June 7th will be Bandcamp Friday this month and my hope is to send our readers to a website that all fans of hot jazz, ragtime, or swing, should be making a BIG part of their lives. The best of our music is self-produced, and even those handful of albums that have support from a small label are usually available to hear and download on Bandcamp. Yes, hear. On Bandcamp almost everyone allows you to listen through their whole album a couple times before prompting you to fork over some cash (pretty please). It is a necessary concession to the streaming audience.
Without the risk and expense of a physical release, with modern editing tools eliminating the necessity of studio time, and with the continuation of remote collaborations bringing artists together worldwide, Bandcamp is a large part of a Rennaisance in traditional jazz records releasing at a rate that our reviewers cannot keep up with. I cover ~50 albums a year. My backlog is over 200 albums deep. Albums YOU would love, and I will likely never get to for reviews.
Bandcamp.com is your chance to find those albums and hundreds of others. If you buy something and enjoy it, please consider writing a review that The Syncopated Times can run for our readers. We’d be delighted to hear your take.
What is Bandcamp Friday? On the first Friday of every month, the platform waves the fees for creators and they get 100% of their sales. On our own Bandcamp Page, we have collected 945 albums for you to explore, nearly all of them from living, working, traditional jazz, swing, and ragtime artists released in the last decade. Most are available to stream in full before buying. Many artists have other albums posted that are not in our list.

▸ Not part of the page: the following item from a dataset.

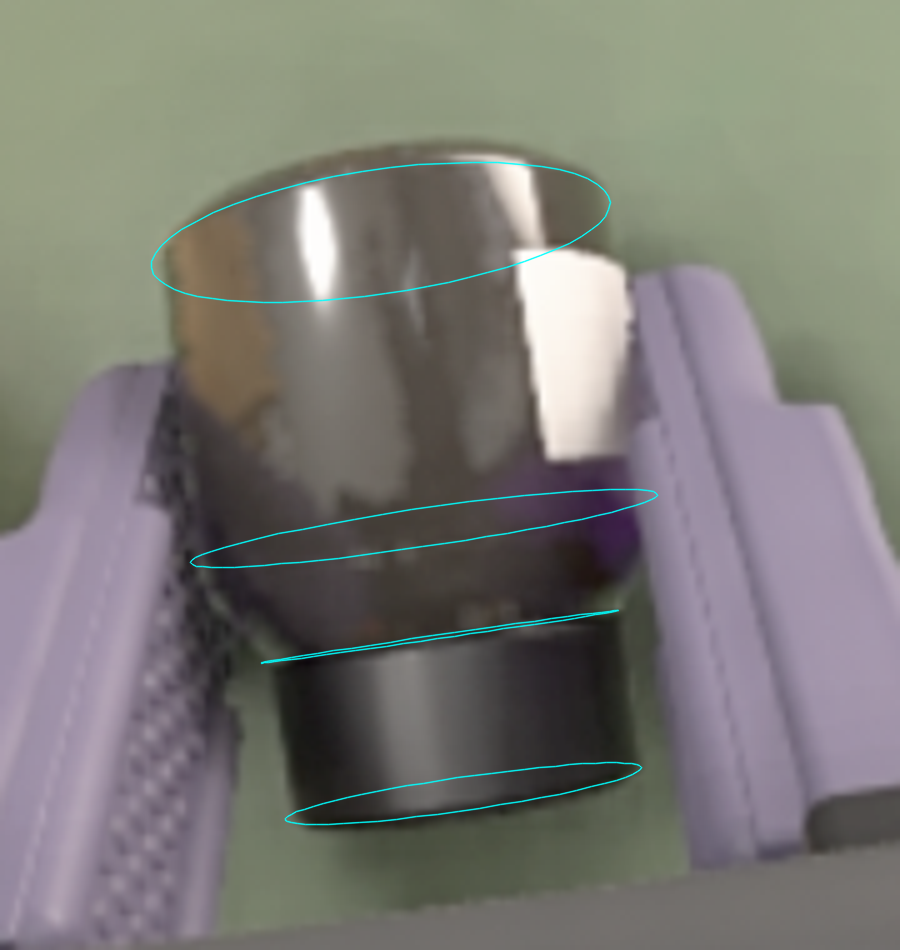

While many of the albums available on Bandcamp do have a CD or vinyl available, others are download only. CDs make up about 2% of the record market in dollars, and account for far less than 1% of actual listening time. No one in 2024 should consider an album without a physical version less worthy of purchase.
Sadly, downloads, where you own rather than stream a record, are the smallest part of the market. Smaller even than CD and vinyl sales. People resist paying for a download when streaming is “free”. But when you buy a download, not only do you own the album, the artist receives the equivalent income of thousands of plays on Spotify or YouTube. Bix and Louis will do just fine without your album purchase, stream away, but the hardworking musicians clawing out a living with live gigs feel encouraged and fortified with each download album sale.
Another benefit is that the album will always be available to you, regardless of programming changes at streaming platforms. Because of band breakups two of my favorite albums of the last several years are no longer available for streaming or purchase anywhere, but I still have them on my hard drive. The same ownership you get with a DVD or CD also comes with a purchased download.
Please help normalize owning digital albums from independent bands. Show off your paid for download collection the same way you would LPs. Many Bandcamp albums can be downloaded for $10 or less.